Als Außenstehender kennt man die Beweggründe der handelnden Personen nicht. Man weiß nicht, ob es Führungsfiguren gibt, die nicht im eigenen Auftrag handeln. Man stellt sich aber die Frage, warum 2013 gerade Bernd Lucke der neue Star der AfD wurde und warum sich jemand, der jahrzehntelang dem „EU-fixierten“ Establishment der Bundesrepublik angehörte, ausgerechnet der AfD in führender Funktion andiente, um heute am intensivsten auf die Spaltung der AfD hinzuarbeiten.
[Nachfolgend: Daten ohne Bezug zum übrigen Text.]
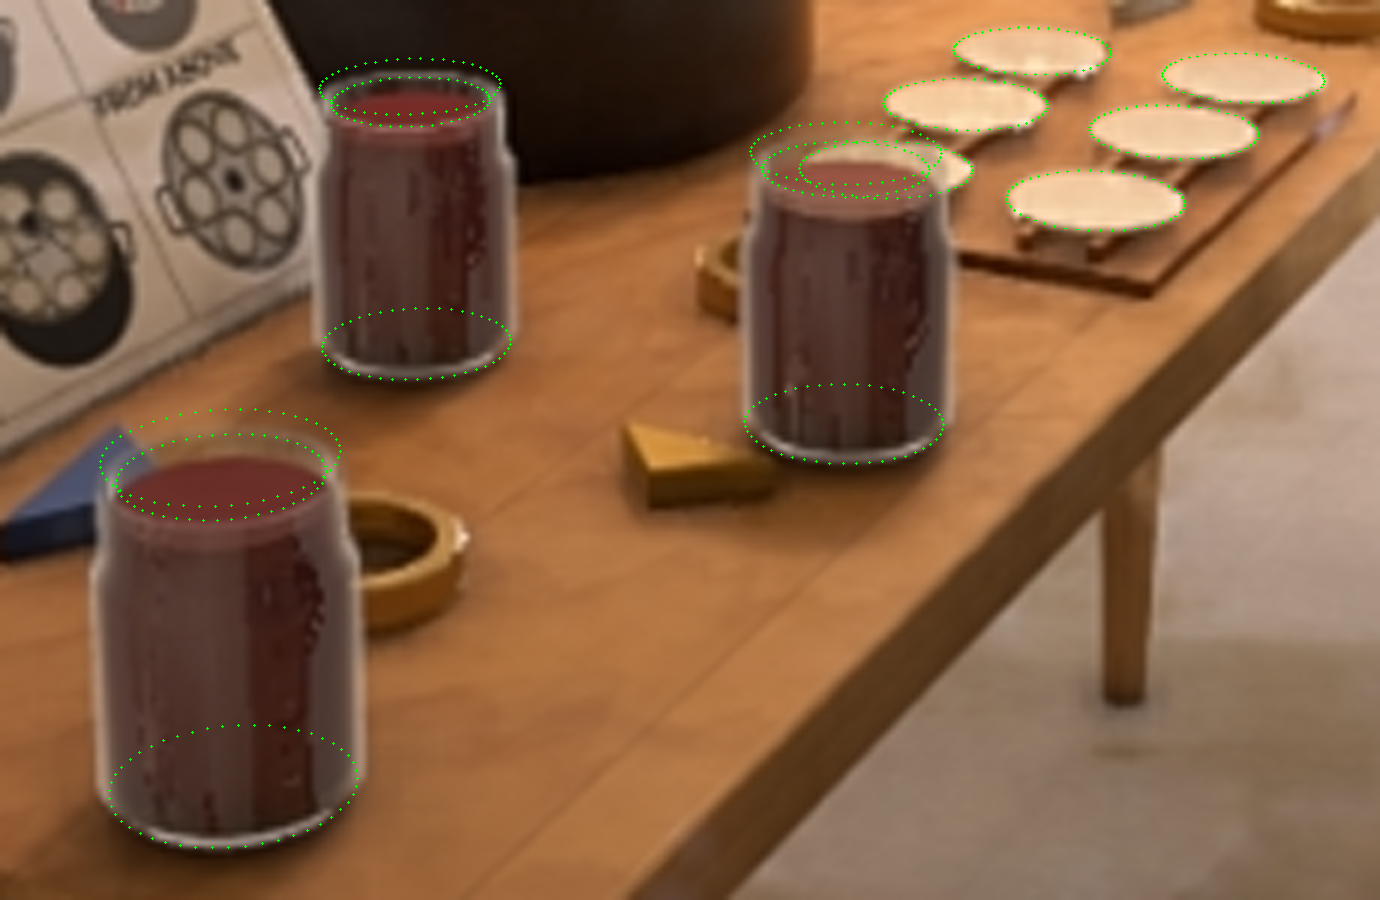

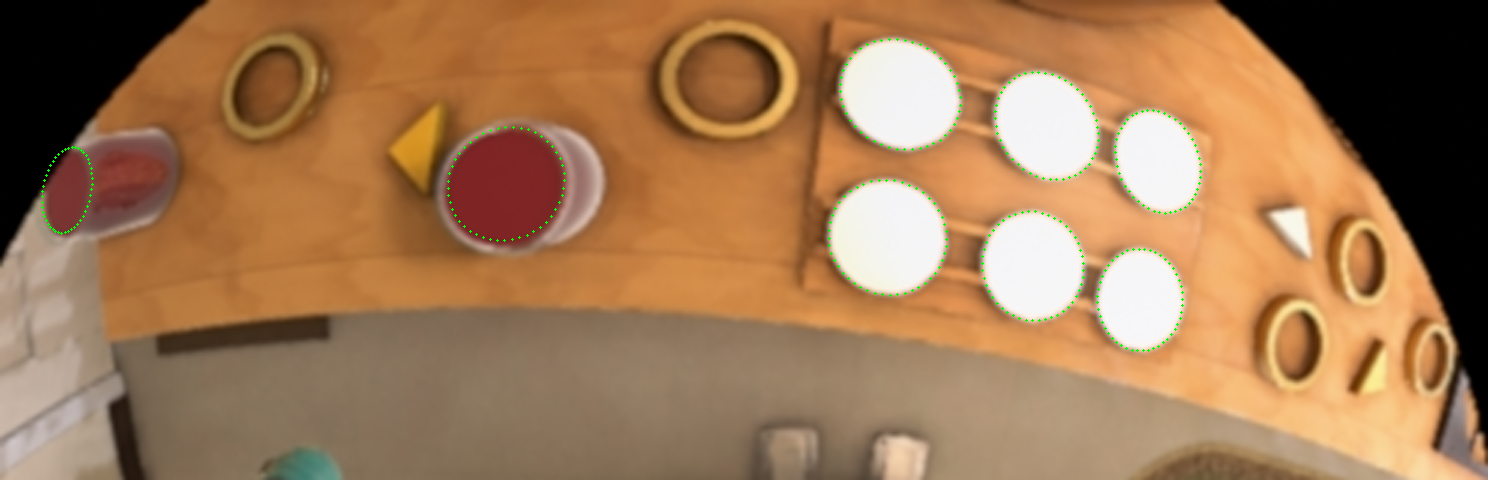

Die Rede ist von Hans-Olaf Henkel.

Erinnern wir uns an den perfekten Zeitpunkt der Gründung der AfD Anfang 2013. Damals war es Frau Merkel, die davon politisch am meisten profitierte. Und heute wäre es auch wieder sie, die den größten politischen Nutzen hätte, wenn sich die AfD durch eine Spaltung selbst erledigen würde. Auf die weitere Karriere von Bernd Lucke (innerhalb oder besser außerhalb der AfD) können wir jedenfalls noch alle gespannt sein. Verloren haben bei diesem Spiel vor allem diejenigen, die sich als Konservative und Wirtschaftsliberale für einen Kurswechsel in der linken Merkel-CDU eingesetzt hatten. Sie wurden 2013 mit der AfD-Gründung ausgebremst, wenn sie in der CDU blieben oder hinters Licht geführt, wenn sie damals zur AfD übertraten.